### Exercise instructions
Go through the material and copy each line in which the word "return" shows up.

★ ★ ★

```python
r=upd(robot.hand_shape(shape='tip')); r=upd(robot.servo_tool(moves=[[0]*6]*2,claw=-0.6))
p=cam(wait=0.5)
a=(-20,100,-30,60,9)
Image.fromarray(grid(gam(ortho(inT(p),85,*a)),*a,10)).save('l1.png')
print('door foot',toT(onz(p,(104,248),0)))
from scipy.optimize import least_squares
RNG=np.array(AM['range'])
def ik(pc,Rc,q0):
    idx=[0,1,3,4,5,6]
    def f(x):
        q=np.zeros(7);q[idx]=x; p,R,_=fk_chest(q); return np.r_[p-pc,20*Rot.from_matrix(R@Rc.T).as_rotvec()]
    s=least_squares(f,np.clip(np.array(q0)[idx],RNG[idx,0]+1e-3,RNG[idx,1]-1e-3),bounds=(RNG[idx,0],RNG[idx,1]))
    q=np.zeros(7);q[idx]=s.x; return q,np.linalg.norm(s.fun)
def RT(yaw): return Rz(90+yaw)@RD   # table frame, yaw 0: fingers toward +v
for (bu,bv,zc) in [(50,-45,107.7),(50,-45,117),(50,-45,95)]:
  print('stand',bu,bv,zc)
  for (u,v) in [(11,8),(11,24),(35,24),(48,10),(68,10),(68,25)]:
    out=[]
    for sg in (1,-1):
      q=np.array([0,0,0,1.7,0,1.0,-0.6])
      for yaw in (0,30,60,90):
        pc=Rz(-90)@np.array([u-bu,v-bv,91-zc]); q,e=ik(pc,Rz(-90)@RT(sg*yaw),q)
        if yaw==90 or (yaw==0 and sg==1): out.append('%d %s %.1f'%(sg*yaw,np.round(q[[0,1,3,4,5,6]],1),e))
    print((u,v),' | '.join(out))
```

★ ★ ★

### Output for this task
        q=np.zeros(7);q[idx]=x; p,R,_=fk_chest(q); return np.r_[p-pc,20*Rot.from_matrix(R@Rc.T).as_rotvec()]
    q=np.zeros(7);q[idx]=s.x; return q,np.linalg.norm(s.fun)
def RT(yaw): return Rz(90+yaw)@RD   # table frame, yaw 0: fingers toward +v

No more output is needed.